I was in the last phase of my Peace Corps application, waiting to hear if I had been accepted into the English education program, when an out-of-the-blue e-mail threw all of my plans into a free-fall. The e-mail, from Lake County Leader Publisher Dan Drewry, proposed that I accept a reporting position in Plains, Montana — a place nearly as foreign to me as Kazakhstan, my intended Peace Corps destination.

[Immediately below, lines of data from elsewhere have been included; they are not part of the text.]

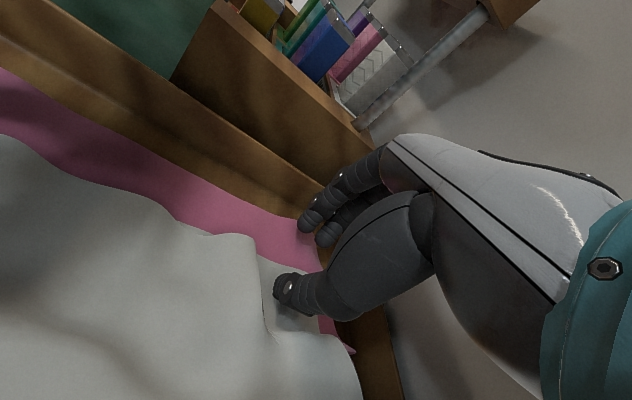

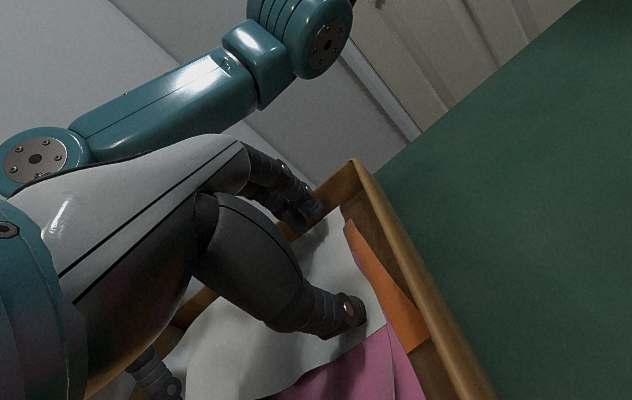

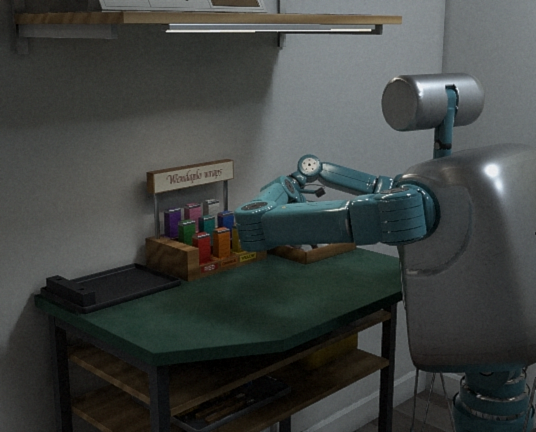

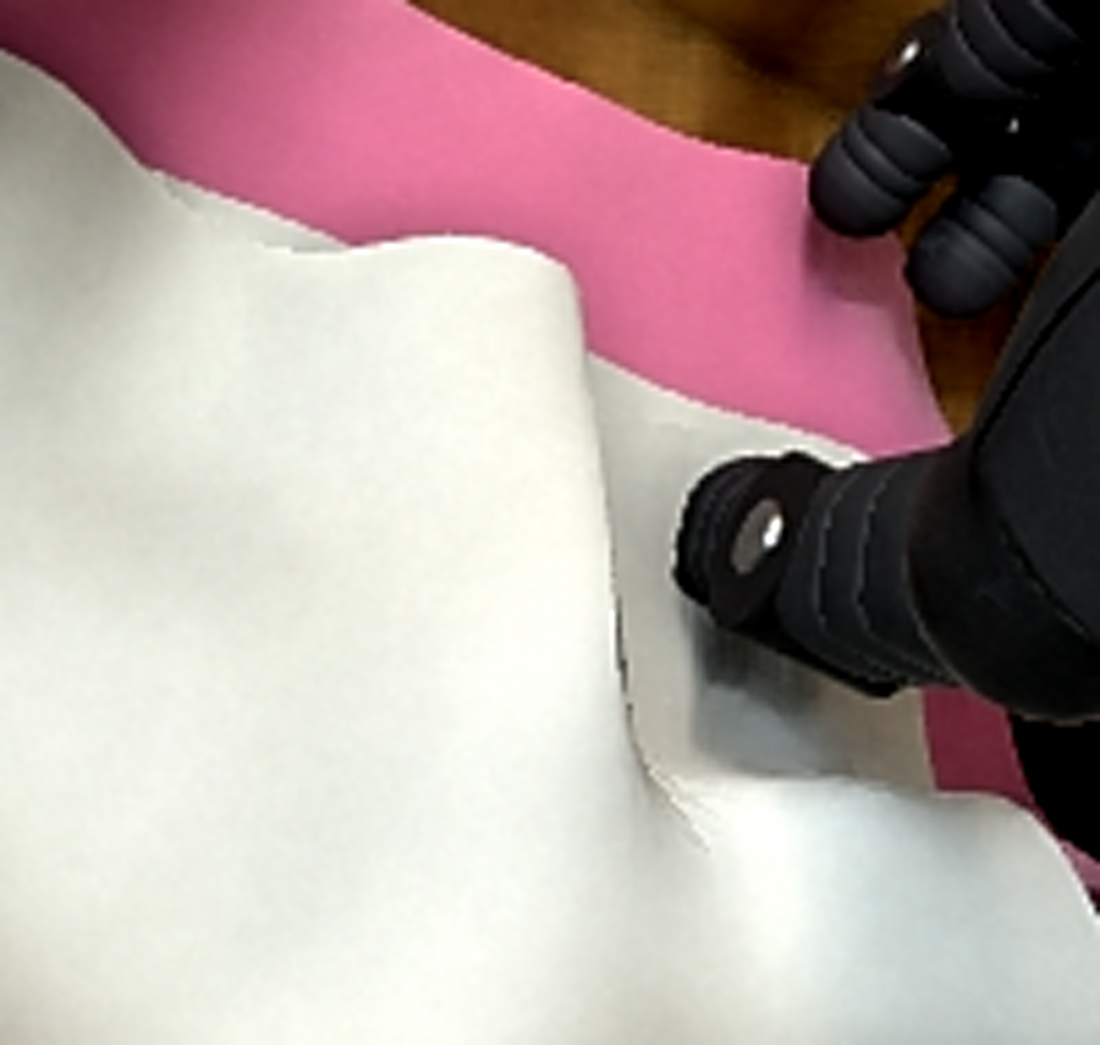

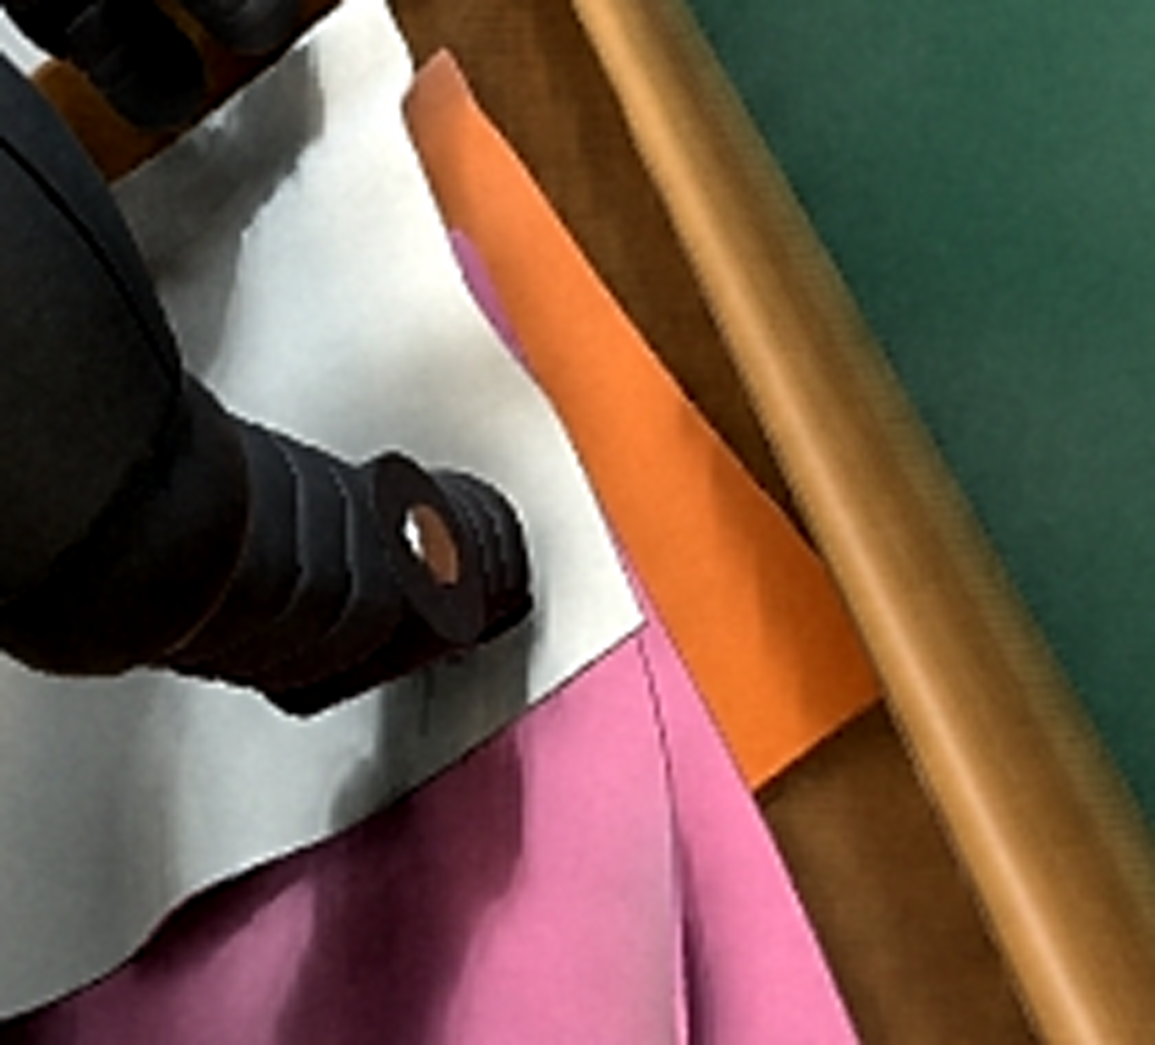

Several weeks later, I lugged the last well-worn moving box down the stairs and through the door to my Honda Civic, noting that my car and I seemed to be similarly bending under the weight of our respective burdens. I tried to expel my doubts as I breathed in and out, secured my seatbelt and started to drive. I knew little more than, like Heidi, I was heading for the mountains.

I arrived in Plains with all of my worldly possessions shoved into every crevice of my vehicle. I couldn't help but smile as I caught my first glimpse of the tiny homes dotting the banks of the Clark Fork river, surrounded on all sides by mountains, clouds and an expanse of blue that reminded me of Iowa's limitless sky. My first months in Montana went by in a blur of sorts — I dove into the Clark Fork River for an article on Search and Rescue, rode horseback, camped and hiked in Glacier National Park and swam in Flathead Lake. I also worked a little bit, too; hard enough, it seems, to have earned an unexpected promotion to the position of editor at the Lake County Leader. I've spent some time in this area and — even before moving here — felt I had rarely seen anything so beautiful as the Flathead Lake against the backdrop of the Mission Mountain Range. I've only been a Polson resident for a few weeks now, and the hurricane-in-my-stomach, Dorothy-in-Oz feeling of diving head-first into the unknown has yet to dissipate. I'm learning, though, that the most rewarding experiences are usually on the other side of a leap of faith.

Reflecting on my past journeys makes me wonder if I'll ever have a firm grasp on where the path of my life will take me in the future. The heroes and heroines of my favorite childhood adventure stories, however, always seemed to find a new appreciation for "home" after their journeys, and I can relate to that. Maybe I've been lucky enough to find my adventure and my home in the same lovely place.